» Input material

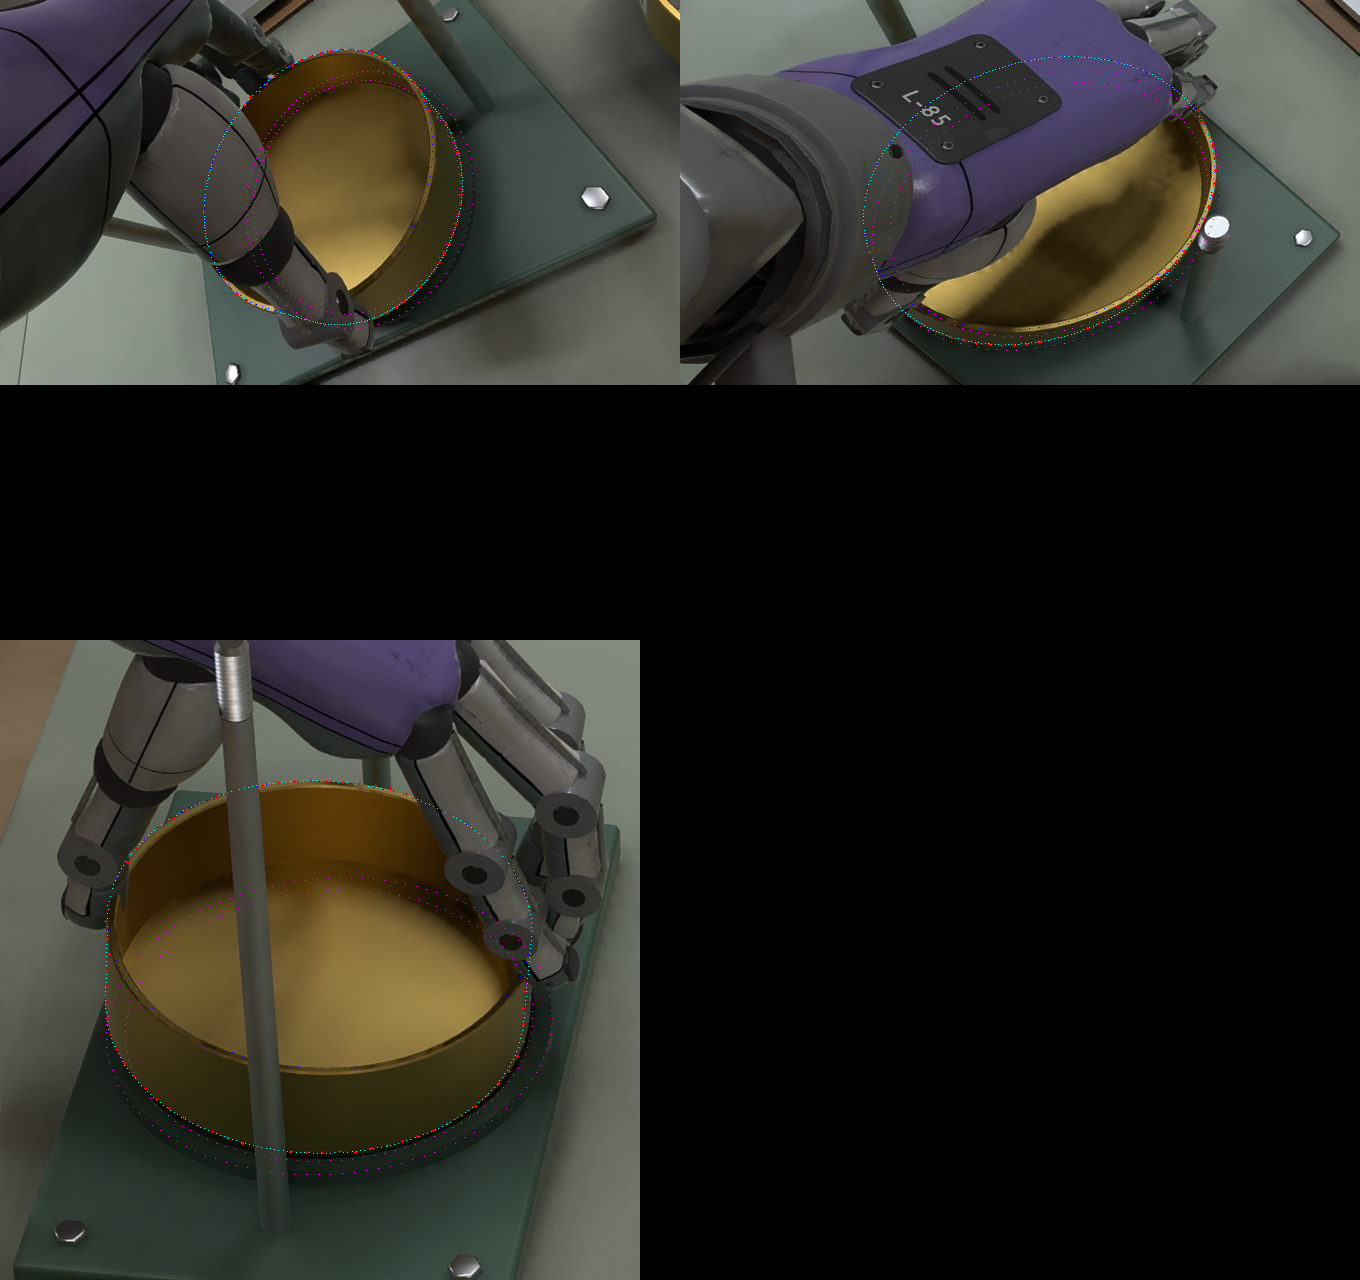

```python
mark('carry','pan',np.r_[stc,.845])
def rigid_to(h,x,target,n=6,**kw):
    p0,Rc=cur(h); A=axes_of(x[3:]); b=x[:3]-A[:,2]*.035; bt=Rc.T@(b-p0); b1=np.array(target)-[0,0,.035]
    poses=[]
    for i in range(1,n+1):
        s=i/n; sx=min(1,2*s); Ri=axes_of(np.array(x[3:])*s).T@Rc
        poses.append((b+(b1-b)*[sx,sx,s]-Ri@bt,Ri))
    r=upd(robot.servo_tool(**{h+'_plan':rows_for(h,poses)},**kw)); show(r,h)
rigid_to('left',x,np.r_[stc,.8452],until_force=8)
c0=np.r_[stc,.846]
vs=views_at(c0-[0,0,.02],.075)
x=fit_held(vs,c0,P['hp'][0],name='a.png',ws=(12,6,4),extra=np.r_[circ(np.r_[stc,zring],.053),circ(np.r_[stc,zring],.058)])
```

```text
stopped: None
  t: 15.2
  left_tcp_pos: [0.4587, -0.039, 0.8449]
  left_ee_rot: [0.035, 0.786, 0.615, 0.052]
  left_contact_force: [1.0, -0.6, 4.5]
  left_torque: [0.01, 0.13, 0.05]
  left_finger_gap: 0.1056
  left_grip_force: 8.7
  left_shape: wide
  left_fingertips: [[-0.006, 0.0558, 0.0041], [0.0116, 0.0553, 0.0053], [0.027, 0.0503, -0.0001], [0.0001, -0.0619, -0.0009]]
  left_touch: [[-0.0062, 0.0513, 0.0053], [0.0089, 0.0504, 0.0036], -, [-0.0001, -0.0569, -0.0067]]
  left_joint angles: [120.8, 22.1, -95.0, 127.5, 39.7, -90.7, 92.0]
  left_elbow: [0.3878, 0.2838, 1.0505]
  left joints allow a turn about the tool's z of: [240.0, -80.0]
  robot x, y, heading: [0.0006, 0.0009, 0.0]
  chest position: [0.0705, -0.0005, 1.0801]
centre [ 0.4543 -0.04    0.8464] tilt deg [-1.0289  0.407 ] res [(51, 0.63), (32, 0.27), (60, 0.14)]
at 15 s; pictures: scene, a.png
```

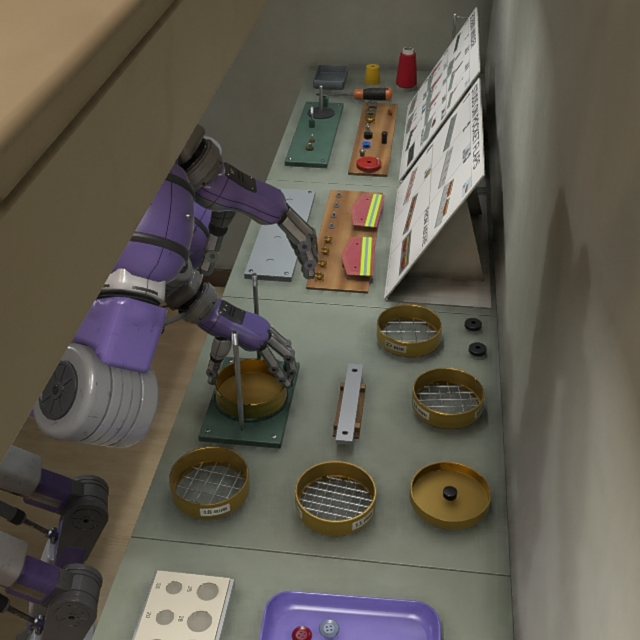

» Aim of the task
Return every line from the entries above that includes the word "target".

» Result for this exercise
def rigid_to(h,x,target,n=6,**kw):
    p0,Rc=cur(h); A=axes_of(x[3:]); b=x[:3]-A[:,2]*.035; bt=Rc.T@(b-p0); b1=np.array(target)-[0,0,.035]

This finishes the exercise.